Other than that, the authors mentioned transcriptomic and immune microenvironment data, which they say have been shown to play a significant role in ICB response, but were not included in their model due to the data availability constraints. I’m pretty sure that data was available for their training cohort, but none of their testing cohorts.
Other than that, I’m not sure of any other meaningful features you could add to improve the model. Again, not my area of expertise. I’m sure the laboratorians know way more about that. Another thing you could do is to make a cancer specific model and the authors actually do that. They show that when they train LORIS on just non-small cell lung cancer, it works better than the standard, which I think in the case of that lung cancer was PD-L1 and tumor mutational burden. Not only that, we’ll say the lung cancer specific model was better than the LORIS general model for all cancers.
So, again, you could do the same thing for other organs. But I think the authors also mentioned that the reason they didn’t do that is because their data was limited.
I think they might have shown some examples in their supplementary data for liver and for endometrium, but again, small cohort LORIS didn’t perform as well.
Other things you could do to improve the predictive power of models like LORIS, you could leverage something like federated learning. A lot of papers will throw federated learning out there as a solution or to improve predictive power. And so, the idea behind that is it allows hospitals to benefit from one another’s data when training machine learning models, without actually having to share any of that data directly.
It’s a pretty cool technique. It’s been around for a while and there’s lots of studies that show that it can be just as good as having all the data in one place at the same time. So, yeah, another way we could improve these sorts of models. Maybe Dave can provide some perspective on the ethical or practical concerns for relying on AI in treatment decisions.
David McClintock:
I think overall we should all remember that when you treat a patient, this is typically something that you don’t use a single piece of data to go ahead and make a critical treatment decision.

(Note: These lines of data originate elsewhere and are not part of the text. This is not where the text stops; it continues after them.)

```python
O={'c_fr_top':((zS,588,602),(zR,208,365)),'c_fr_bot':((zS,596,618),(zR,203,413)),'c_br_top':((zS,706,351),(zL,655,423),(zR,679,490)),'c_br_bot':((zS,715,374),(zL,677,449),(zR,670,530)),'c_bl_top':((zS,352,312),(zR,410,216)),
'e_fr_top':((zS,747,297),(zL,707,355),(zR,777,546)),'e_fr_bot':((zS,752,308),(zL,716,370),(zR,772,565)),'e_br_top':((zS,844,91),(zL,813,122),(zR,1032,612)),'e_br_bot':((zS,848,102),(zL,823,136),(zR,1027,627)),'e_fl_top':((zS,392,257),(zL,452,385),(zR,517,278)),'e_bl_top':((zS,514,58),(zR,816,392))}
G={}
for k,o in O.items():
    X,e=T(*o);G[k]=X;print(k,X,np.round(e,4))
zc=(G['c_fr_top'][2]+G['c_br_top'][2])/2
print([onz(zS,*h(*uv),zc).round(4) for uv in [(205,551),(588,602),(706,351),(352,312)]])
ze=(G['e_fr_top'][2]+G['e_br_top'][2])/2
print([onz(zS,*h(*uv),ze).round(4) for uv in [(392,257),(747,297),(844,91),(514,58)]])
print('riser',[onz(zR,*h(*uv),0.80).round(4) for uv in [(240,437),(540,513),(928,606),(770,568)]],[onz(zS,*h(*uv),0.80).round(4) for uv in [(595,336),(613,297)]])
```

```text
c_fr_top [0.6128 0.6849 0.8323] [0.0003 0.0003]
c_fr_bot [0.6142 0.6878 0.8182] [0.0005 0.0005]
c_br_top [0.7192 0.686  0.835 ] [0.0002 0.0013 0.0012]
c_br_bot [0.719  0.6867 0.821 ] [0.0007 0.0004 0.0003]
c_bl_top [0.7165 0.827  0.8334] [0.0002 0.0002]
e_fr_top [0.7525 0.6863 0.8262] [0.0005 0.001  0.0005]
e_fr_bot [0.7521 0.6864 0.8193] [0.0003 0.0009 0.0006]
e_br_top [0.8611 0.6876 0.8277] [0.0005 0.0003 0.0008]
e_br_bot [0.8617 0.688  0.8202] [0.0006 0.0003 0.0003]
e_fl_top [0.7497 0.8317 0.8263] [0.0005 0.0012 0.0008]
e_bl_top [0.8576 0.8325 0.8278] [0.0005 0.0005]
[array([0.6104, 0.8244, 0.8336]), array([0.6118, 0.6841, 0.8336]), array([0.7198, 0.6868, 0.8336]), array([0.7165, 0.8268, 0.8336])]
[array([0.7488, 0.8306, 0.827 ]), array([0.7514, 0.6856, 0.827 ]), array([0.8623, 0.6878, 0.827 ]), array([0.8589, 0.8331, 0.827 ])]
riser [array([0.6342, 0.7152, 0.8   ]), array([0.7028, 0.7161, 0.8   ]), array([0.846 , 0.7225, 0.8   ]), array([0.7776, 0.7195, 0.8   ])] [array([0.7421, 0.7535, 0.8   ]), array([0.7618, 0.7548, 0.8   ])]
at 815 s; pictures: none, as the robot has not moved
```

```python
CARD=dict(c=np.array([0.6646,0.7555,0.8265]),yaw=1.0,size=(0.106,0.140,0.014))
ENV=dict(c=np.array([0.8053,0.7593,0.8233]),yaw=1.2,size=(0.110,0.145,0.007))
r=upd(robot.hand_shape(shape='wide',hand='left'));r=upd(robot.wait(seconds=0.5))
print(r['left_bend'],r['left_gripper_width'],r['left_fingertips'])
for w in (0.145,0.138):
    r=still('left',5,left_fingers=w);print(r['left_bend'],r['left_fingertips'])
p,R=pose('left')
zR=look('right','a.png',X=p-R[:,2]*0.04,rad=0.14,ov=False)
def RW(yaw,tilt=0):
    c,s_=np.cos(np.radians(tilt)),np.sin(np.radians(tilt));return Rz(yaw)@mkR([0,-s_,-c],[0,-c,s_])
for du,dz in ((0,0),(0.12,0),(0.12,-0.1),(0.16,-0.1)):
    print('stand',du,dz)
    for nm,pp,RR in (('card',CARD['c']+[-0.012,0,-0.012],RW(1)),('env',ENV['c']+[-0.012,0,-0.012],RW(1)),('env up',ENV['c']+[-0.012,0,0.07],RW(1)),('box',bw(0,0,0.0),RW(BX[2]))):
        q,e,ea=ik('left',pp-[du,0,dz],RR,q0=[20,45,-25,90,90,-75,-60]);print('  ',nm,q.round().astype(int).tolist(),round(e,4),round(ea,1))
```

With these kind of AI tools, the reason the FDA has taken a harder stance on making sure that they don’t become medical devices when used strictly as clinically decision support tools is that with that reliance on a piece of data like this or on a tool like this, it is too easy for someone just to quickly go through and make a decision without using all the available clinical data from, say, a multidisciplinary team and stuff like that.
So, fundamentally, the real practical concern here and the real ethical concern is making sure that this just becomes, again, one more piece of data that you use to help with the treatment decision. It may or may not be something that skews clinicians to go one way or the other when assigning treatment. But the whole point is that it’s taken as one piece of a larger whole that allows you to go ahead and make that clinical decision for that patient.
Bob Barrett:
That was Dr. David McClintock and Dr. Thomas Tavolara from the Mayo Clinic in Rochester, Minnesota. They authored a perspective article in the March 2025 issue of Clinical Chemistry, describing a new machine learning model to predict immune checkpoint blockade response. I’m Bob Barrett. Thanks for listening.